Из глубины квартиры доносилась громкая брань. Смущенная горничная распахнула перед ним дверь в гостиную. Глазам Ломана представилась артистка Фрелих в сильнейшем волнении и какой-то очень потный мужчина с листом бумаги в руках.
– Что вам здесь нужно? – спросил Ломан. – Ах так! И сколько же? Пятьдесят марок? И из-за этого такой шум?
– Я, сударь мой, – отвечал кредитор, – уже пятьдесят раз приходил сюда, по разу из-за каждой марки.
Ломан расплатился, и тот ушел.
– Не гневайтесь, сударыня, на мое вмешательство, – сказал он несколько натянутым тоном. Он оказался в ложном положении: то, что ему предстояло получить, теперь носило бы характер «услуги за услугу». Надо хотя бы увеличить сумму; пятьдесят марок – для этого он слишком тщеславен. – Поскольку я уже повел себя дерзко, сударыня… мне говорили, – не знаю, так это или не так, – что вы сейчас испытываете денежные затруднения…
Артистка Фрелих судорожно сцепила и тотчас же расцепила пальцы. Растерянно повела шеей под высоким воротником своего tea-gown. [10]10
Свободное платье, надеваемое к вечернему чаю дома (англ.).
[Закрыть]Нескончаемая возня с поставщиками, любовниками и процентщиками, наполнявшая всю ее жизнь, внезапно возникла перед ее глазами; а тут ей протягивают бумажник, плотно набитый банкнотами!
– Сколько? – спокойно спросил Ломан, но тем не менее добавил: – Я сделаю все, что в моих силах.
Артистка Фрелих прекратила борьбу с собой. Нет, она не желает, чтобы ее покупали, а тем более Ломан.
– Все это неправда, – отвечала она, – я ни в чем не нуждаюсь.
– Пусть так. В противном случае я считал бы себя польщенным…
Он подумал о Доре Бретпот, о том, что она тоже нуждается теперь… Как знать? Не исключено, что и ее можно купить. Не желая лишать артистку Фрелих возможности выбора, он положил открытый бумажник на стол.

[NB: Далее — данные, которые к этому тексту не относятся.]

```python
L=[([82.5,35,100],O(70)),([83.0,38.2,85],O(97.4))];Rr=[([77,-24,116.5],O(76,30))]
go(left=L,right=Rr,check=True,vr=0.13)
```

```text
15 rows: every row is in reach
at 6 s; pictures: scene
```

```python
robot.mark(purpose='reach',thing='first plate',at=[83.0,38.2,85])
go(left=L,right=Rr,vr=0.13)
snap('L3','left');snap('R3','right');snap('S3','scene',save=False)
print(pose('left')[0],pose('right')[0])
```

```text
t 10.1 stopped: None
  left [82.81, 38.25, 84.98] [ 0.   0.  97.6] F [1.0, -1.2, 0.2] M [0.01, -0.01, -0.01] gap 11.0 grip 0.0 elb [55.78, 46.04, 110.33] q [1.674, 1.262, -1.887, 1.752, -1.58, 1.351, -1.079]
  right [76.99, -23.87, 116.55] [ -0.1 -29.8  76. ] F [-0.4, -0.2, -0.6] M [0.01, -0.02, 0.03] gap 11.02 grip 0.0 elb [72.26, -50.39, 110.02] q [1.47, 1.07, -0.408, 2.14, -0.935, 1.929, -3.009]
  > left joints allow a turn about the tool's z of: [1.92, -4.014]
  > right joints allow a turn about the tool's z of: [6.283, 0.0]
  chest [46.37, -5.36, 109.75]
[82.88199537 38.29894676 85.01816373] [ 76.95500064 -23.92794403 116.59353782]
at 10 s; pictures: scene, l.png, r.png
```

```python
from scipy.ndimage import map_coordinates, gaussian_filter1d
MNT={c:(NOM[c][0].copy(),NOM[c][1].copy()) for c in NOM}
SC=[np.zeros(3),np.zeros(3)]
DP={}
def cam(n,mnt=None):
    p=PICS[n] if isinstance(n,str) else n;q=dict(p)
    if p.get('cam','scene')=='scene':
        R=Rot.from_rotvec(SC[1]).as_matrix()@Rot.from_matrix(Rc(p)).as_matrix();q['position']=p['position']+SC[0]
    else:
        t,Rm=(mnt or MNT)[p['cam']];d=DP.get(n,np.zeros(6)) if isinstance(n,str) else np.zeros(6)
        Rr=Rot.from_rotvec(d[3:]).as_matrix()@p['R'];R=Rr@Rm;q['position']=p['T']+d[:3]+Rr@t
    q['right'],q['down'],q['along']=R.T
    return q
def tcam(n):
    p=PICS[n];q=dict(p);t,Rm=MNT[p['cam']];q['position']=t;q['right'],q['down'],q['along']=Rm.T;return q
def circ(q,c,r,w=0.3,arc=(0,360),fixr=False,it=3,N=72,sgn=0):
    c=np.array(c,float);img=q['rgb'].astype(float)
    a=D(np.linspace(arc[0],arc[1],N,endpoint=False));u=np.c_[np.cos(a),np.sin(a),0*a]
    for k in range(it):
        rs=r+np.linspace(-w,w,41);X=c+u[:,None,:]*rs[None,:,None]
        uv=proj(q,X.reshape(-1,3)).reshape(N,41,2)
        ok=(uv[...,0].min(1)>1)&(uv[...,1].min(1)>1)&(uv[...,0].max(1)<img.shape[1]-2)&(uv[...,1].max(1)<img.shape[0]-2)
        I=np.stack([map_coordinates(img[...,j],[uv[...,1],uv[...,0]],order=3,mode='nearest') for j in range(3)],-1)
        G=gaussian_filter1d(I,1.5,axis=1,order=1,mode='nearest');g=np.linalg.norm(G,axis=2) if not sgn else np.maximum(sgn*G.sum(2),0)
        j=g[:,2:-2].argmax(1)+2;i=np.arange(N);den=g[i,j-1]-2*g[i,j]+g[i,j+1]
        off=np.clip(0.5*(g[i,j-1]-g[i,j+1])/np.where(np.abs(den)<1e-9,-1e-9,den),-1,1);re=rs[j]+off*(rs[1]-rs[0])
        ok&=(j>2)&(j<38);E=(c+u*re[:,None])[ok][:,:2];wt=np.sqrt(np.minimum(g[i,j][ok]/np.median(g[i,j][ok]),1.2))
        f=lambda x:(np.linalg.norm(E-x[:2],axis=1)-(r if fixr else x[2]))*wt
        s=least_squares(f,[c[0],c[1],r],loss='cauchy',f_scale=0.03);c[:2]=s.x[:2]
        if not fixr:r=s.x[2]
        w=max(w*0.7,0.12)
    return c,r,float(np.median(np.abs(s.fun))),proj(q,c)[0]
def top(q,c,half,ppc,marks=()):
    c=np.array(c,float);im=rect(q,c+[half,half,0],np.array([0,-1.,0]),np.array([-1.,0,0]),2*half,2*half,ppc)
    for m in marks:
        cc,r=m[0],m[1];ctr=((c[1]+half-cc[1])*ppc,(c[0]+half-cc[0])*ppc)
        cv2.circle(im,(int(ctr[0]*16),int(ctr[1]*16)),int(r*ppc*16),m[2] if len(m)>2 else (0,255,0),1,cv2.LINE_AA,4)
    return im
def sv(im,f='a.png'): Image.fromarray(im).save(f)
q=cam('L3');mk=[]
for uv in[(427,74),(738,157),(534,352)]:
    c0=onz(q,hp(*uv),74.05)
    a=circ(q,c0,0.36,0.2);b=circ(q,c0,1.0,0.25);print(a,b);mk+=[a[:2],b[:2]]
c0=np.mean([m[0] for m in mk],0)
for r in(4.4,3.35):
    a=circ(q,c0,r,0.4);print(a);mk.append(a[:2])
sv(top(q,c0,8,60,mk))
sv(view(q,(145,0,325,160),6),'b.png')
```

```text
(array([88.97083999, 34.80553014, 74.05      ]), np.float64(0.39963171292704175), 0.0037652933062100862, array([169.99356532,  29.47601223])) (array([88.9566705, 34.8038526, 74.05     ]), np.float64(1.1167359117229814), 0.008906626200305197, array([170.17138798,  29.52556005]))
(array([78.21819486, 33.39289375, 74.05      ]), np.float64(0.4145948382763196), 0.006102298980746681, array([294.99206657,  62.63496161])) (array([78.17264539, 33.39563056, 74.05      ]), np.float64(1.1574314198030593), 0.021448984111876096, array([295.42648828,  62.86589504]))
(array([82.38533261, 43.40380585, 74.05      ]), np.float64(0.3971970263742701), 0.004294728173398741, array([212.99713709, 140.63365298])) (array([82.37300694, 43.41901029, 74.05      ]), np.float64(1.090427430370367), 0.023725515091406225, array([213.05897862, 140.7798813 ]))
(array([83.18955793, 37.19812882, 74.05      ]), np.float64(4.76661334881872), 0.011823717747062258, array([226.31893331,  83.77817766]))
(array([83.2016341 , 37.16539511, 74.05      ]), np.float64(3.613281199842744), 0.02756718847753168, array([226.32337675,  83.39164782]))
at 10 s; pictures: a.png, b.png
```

– Давайте-ка сядем, – сказала она и, чтобы переменить разговор, заметила: – Однако бумажничек-то у вас тугой!
И, так как он холодно промолчал, добавила:
– Трудно вам будет отделаться от такой уймы денег, ведь вы даже колец не носите.
– А я, верно, и не отделаюсь. – И, не заботясь о том, понимает она его или не понимает, сказал: – Я не плачу женщинам, потому что считаю это для себя унизительным и вдобавок бессмысленным. Ведь с женщинами – как с произведениями искусства, за которые я готов отдать все на свете. Но разве произведением искусства можно обладать? Увидишь такой шедевр на выставке и уходишь с мечтой в душе. А дальше? Воротиться и купить? Но что купить? Мечта за деньги не продается, а на ее воплощенье, право, не стоит тратиться.
Он хмуро отвернулся от бумажника. И тотчас же перевел свои слова на общедоступный язык:
– Я хочу сказать, что мне все быстро приедается.
Артистка Фрелих, с благоговением внимавшая своему идолу, тем не менее ощутила желанье блеснуть сарказмом:
– Так вы, верно, кроме еды и питья, ничего не покупаете?
– А что бы вы могли мне порекомендовать? – Он мрачно и дерзко посмотрел ей прямо в глаза, как бы спрашивая: «Может быть, мне купить вас, сударыня?» И, пожав плечами, сам же ответил на свои несказанные слова: – Чувственная любовь мне омерзительпа.